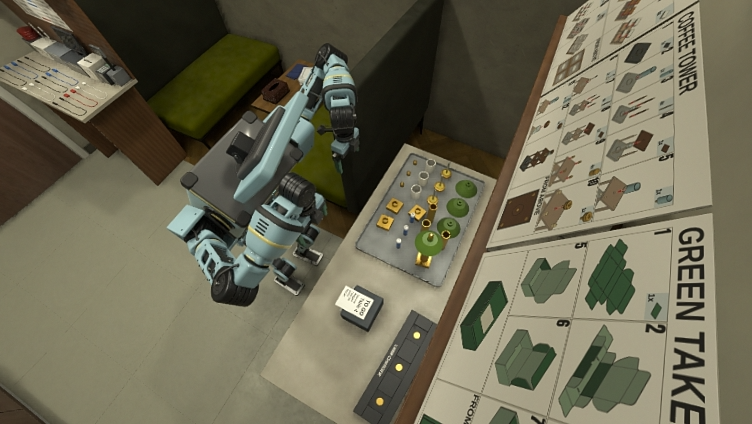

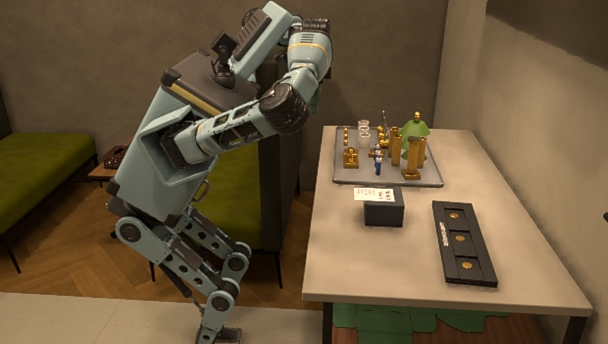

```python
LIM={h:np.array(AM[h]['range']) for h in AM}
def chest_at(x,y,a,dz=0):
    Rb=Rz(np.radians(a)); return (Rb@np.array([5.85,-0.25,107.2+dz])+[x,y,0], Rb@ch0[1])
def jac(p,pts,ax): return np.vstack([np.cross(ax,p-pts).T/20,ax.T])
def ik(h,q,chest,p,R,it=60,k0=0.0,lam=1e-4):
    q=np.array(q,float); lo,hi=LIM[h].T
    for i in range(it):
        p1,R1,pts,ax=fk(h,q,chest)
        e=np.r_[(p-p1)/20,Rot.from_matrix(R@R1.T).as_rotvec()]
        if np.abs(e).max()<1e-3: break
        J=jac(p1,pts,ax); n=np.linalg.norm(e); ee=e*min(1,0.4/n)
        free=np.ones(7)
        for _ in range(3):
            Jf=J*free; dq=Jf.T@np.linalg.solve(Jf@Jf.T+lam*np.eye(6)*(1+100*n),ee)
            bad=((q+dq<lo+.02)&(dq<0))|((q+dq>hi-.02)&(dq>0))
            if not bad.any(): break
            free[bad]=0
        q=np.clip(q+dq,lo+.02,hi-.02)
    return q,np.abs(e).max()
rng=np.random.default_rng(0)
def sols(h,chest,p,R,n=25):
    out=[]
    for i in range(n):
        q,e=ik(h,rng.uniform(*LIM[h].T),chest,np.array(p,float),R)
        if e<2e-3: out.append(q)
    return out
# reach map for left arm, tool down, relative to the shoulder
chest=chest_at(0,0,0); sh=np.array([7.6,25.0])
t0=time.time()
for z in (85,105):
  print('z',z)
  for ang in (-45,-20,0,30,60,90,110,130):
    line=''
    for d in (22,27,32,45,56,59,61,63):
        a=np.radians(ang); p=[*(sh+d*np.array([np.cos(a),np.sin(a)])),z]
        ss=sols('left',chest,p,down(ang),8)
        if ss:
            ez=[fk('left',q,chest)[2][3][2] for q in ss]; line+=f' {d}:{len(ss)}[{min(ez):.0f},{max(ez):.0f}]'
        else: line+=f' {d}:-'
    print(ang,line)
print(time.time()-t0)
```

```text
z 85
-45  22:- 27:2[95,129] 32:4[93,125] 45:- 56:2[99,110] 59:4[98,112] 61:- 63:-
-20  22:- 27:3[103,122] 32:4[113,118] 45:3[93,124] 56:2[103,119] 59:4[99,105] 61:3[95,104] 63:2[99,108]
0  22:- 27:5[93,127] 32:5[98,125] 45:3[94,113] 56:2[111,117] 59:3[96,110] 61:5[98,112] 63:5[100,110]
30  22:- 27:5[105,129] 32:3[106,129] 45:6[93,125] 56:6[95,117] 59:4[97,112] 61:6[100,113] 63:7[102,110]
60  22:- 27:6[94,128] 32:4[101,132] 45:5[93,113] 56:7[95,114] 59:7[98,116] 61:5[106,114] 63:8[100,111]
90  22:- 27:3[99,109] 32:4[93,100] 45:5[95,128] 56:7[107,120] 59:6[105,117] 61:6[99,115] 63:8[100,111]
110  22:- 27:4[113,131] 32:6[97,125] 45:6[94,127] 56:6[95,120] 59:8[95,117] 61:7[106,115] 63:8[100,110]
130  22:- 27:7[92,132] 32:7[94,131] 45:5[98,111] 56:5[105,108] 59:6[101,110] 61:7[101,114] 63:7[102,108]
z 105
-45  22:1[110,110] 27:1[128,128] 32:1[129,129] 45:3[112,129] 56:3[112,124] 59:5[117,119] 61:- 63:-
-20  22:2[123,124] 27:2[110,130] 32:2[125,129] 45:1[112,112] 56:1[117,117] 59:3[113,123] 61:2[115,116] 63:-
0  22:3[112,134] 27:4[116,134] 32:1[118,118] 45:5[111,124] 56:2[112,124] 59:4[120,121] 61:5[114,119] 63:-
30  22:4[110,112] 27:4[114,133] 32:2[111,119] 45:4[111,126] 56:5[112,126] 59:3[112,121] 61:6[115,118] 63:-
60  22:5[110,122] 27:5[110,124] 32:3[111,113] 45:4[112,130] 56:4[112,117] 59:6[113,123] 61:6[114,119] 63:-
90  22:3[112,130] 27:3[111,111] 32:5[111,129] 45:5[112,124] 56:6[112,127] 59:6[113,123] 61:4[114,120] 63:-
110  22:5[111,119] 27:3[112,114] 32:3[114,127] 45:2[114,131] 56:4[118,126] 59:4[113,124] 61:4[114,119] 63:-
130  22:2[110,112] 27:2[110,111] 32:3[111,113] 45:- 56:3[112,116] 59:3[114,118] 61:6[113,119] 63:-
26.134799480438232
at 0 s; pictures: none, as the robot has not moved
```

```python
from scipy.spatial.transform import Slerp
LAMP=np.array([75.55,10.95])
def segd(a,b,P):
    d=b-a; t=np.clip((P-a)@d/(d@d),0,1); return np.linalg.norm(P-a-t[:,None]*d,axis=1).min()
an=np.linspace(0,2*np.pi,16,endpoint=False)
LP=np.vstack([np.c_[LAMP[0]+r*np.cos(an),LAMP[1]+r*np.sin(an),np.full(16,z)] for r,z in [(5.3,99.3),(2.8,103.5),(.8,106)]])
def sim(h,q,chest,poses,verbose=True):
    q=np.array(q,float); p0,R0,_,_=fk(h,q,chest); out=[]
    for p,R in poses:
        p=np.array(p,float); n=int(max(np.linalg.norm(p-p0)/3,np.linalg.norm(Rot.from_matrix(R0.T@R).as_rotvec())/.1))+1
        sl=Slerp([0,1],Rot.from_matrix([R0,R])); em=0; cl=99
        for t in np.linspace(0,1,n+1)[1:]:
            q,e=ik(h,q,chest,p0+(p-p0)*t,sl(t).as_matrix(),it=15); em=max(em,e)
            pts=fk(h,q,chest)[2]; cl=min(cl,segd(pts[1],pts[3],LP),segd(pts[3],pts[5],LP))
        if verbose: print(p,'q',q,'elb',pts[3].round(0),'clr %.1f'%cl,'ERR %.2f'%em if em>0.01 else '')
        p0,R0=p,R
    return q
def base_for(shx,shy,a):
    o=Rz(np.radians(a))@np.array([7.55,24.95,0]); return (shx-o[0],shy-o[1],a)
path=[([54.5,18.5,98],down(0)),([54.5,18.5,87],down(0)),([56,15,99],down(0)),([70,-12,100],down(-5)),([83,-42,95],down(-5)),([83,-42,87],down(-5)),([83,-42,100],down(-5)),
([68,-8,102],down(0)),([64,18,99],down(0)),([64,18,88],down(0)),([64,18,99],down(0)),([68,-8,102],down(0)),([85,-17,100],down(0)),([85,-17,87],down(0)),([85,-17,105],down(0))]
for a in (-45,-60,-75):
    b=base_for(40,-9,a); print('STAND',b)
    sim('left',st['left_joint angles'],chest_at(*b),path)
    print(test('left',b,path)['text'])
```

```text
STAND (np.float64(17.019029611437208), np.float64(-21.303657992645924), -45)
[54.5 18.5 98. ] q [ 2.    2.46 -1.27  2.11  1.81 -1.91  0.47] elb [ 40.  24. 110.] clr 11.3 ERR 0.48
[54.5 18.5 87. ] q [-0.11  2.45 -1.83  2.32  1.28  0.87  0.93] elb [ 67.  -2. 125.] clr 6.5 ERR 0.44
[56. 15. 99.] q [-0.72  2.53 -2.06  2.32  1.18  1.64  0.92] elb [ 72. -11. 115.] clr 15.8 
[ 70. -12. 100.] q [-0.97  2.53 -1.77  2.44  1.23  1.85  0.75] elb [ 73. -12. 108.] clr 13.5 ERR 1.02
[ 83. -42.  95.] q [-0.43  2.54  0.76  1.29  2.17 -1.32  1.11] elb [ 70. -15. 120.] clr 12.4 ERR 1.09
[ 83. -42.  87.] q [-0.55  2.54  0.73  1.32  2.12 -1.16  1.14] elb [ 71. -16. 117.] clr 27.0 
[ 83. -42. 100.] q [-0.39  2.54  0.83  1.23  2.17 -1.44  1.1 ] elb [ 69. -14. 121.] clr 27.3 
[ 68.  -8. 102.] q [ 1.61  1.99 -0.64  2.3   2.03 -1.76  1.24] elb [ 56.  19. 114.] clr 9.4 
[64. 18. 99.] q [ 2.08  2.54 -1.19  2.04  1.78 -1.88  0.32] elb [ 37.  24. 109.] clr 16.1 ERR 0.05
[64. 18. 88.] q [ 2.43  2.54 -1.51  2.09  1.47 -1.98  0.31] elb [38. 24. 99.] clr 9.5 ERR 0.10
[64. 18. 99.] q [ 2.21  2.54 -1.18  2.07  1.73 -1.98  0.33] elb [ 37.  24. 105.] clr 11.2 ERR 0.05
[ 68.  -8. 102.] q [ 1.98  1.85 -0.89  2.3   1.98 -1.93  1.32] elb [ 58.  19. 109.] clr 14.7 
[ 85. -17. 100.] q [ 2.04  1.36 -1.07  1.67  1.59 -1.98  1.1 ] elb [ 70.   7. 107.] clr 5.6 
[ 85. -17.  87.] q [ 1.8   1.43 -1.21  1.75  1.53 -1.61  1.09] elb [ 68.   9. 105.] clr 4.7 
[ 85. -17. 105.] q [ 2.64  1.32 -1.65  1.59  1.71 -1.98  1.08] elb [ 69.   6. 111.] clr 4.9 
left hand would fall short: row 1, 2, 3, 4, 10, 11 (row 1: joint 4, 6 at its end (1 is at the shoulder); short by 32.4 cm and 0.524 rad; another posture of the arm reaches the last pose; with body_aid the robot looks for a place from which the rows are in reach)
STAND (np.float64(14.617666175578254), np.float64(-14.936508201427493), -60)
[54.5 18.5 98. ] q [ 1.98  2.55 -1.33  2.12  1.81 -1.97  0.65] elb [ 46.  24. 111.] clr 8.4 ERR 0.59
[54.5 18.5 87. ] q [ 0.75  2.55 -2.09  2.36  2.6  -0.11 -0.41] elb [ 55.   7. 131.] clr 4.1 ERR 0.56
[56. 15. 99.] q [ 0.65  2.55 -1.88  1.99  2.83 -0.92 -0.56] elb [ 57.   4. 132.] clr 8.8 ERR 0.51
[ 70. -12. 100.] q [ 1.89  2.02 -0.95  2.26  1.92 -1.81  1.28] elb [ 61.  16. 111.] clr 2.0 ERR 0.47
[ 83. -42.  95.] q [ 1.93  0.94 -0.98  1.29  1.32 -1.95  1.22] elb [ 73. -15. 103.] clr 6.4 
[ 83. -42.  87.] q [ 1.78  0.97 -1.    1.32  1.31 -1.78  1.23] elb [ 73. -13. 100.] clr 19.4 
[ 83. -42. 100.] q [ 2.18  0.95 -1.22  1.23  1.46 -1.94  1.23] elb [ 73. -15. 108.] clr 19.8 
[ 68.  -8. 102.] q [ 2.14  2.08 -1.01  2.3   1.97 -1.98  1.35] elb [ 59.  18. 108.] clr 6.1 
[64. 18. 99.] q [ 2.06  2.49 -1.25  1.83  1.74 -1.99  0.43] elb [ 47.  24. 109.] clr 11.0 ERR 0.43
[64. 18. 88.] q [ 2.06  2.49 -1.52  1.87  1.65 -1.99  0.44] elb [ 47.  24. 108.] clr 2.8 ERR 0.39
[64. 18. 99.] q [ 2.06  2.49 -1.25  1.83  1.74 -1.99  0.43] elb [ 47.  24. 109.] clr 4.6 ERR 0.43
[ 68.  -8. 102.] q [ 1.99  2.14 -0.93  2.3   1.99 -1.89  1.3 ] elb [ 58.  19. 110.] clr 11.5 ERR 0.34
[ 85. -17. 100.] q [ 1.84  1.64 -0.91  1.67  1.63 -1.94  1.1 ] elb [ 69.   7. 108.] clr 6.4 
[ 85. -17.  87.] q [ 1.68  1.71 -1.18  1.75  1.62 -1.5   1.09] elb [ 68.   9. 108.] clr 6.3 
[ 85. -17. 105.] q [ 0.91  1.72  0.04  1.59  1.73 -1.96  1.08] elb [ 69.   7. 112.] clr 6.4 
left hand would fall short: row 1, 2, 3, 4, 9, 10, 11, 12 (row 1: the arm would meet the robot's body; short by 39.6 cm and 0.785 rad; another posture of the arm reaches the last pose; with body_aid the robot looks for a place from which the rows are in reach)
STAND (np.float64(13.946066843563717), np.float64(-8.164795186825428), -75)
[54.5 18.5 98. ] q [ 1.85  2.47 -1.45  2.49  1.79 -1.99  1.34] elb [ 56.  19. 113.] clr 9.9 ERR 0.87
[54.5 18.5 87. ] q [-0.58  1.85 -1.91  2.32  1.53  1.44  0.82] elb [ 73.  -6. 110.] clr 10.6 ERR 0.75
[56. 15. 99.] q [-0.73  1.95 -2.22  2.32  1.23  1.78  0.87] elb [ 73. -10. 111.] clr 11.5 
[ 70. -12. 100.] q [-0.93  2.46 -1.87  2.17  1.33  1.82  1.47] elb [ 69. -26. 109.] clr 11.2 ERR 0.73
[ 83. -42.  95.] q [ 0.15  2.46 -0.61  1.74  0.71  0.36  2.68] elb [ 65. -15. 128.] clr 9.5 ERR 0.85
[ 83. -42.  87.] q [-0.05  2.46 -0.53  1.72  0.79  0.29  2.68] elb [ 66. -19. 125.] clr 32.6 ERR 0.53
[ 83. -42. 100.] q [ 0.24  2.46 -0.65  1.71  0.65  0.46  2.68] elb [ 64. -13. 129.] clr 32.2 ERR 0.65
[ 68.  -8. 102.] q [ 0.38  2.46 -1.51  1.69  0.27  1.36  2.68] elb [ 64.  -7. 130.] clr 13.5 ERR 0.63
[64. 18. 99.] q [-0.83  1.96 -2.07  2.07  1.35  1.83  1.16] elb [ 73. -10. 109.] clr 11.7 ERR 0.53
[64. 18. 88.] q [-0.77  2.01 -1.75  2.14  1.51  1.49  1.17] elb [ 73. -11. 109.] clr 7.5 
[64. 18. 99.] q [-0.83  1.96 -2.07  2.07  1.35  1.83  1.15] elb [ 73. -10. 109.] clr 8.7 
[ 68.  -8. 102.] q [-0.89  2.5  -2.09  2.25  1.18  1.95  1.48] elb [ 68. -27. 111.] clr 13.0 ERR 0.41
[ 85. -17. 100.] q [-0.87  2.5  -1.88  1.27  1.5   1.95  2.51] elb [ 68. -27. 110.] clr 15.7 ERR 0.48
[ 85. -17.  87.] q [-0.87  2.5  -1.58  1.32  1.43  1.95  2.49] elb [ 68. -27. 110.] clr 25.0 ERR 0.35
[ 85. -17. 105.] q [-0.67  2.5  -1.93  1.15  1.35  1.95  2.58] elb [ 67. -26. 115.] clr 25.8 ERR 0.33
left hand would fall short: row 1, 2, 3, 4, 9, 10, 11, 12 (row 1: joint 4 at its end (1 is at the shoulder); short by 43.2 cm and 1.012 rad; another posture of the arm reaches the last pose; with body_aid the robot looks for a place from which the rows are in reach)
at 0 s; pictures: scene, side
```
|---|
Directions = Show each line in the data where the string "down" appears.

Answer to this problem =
# reach map for left arm, tool down, relative to the shoulder
        ss=sols('left',chest,p,down(ang),8)
path=[([54.5,18.5,98],down(0)),([54.5,18.5,87],down(0)),([56,15,99],down(0)),([70,-12,100],down(-5)),([83,-42,95],down(-5)),([83,-42,87],down(-5)),([83,-42,100],down(-5)),
([68,-8,102],down(0)),([64,18,99],down(0)),([64,18,88],down(0)),([64,18,99],down(0)),([68,-8,102],down(0)),([85,-17,100],down(0)),([85,-17,87],down(0)),([85,-17,105],down(0))]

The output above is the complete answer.